For Men Living Abroad

Far From Home,
At War With Your Body

You came to the Gulf to perform, and you do. But something else is running underneath: the shame about your body, the control of food and the gym, the sense that you are never quite enough. That is worth taking seriously.

Most men who reach us did not come looking for help with an eating disorder. They came because they were drinking too much, sleeping badly, burning out, or just not feeling good in their own skin. It was only later, once we started talking, that the real pattern showed: a difficult, controlling relationship with food and the body that had been there for years. For men living in Dubai and across the Gulf, that pattern often gets worse, not better.

You did not come here for this

The expat move to the Gulf is usually a story of success. The bigger role, the tax-free package, the villa, the gym in the building. From the outside it looks like arrival. Inside, many men describe something else: long hours, a reputation to protect, a marriage under strain, and a strange loneliness in a place where everyone is passing through. The drinking creeps up. The body becomes the one thing that still feels controllable.

That is the point where an eating disorder quietly takes hold, or the one you already had gets louder. Not because you are vain, but because when everything else feels uncertain, controlling what you eat and how you train delivers a reliable hit of order and worth. It works, for a while.

How it actually shows up, in the body

This is rarely about wanting to be thin. In men it usually looks like control, and it lives in the body:

  • You do not feel good in your body, and no amount of training settles it
  • Shame when you eat "badly", relief and control when you restrict
  • The gym is no longer a choice; missing it creates real anxiety
  • Rigid rules about protein, "clean" food, macros, fasting
  • Your body stops you doing what you want, avoiding the pool, the beach, sex, holidays, being seen
  • Eating in secret, or bingeing alone after a day of control
  • Checking the mirror constantly, or avoiding it completely

Ask yourself a simpler question than "do I have an eating disorder". Ask: how do I feel about my body, and how much of my day does that feeling quietly run? For a lot of men out here, the honest answer is a surprise.

Why the Gulf makes it worse

Several things stack up. The isolation of expat life removes the ordinary relationships that might have noticed something was wrong. The performance culture rewards exactly the traits, discipline, control, pushing through, that an eating disorder feeds on, so it hides as dedication. The heavy but hidden drinking culture adds another way to numb. And the aesthetic pressure, the gym-body as status, gives body shame a constant mirror. It becomes a comfortable cage: the very things that look like thriving are keeping the disorder in place. We wrote about that trap in bigorexia, and about how it drives relapse in recovery.
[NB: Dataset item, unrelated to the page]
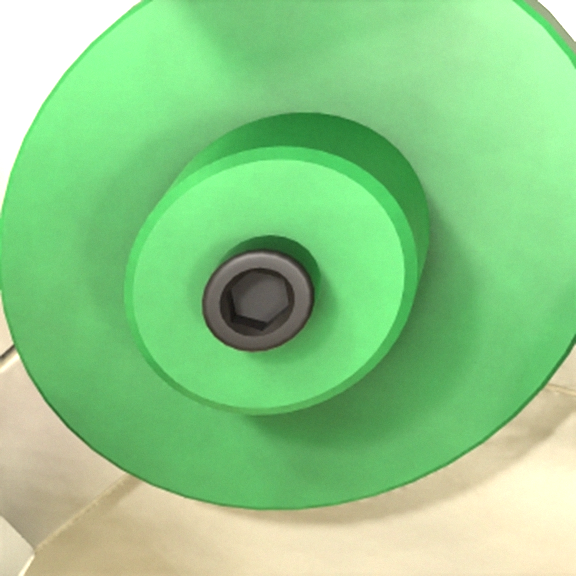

It is not vanity. It is control.

The reason "just eat normally" or "just skip the gym" never works is that food and the body were never the real problem. They became the place where anxiety, shame, and the fear of not being enough get managed. Take that away without understanding what it was doing, and the distress simply finds another route. Real change means working with the whole man, the body and what it carries, which is exactly what our approach is built for. If the shape you recognise is more about leanness and restriction, male anorexia may fit better.

Help that follows you

You do not have to fly home or out yourself to a local clinic to get help. The work is done online, confidentially, wherever you are posted, and it is designed for men specifically. It is led by Dr Philippe Jacquet, whose doctorate is on male eating disorders, through individual therapy and male-only groups. Discretion is the norm, not the exception.

I came about stress and drinking, not eating. Could this still be me?

Very possibly. Most men arrive that way. The eating and body piece usually surfaces once someone finally asks the right questions, and it is often the thing underneath the rest.

Can you work with me if I am in Dubai or elsewhere in the Gulf?

Yes. Sessions are held online across the Gulf and internationally, in complete confidence, in English or French.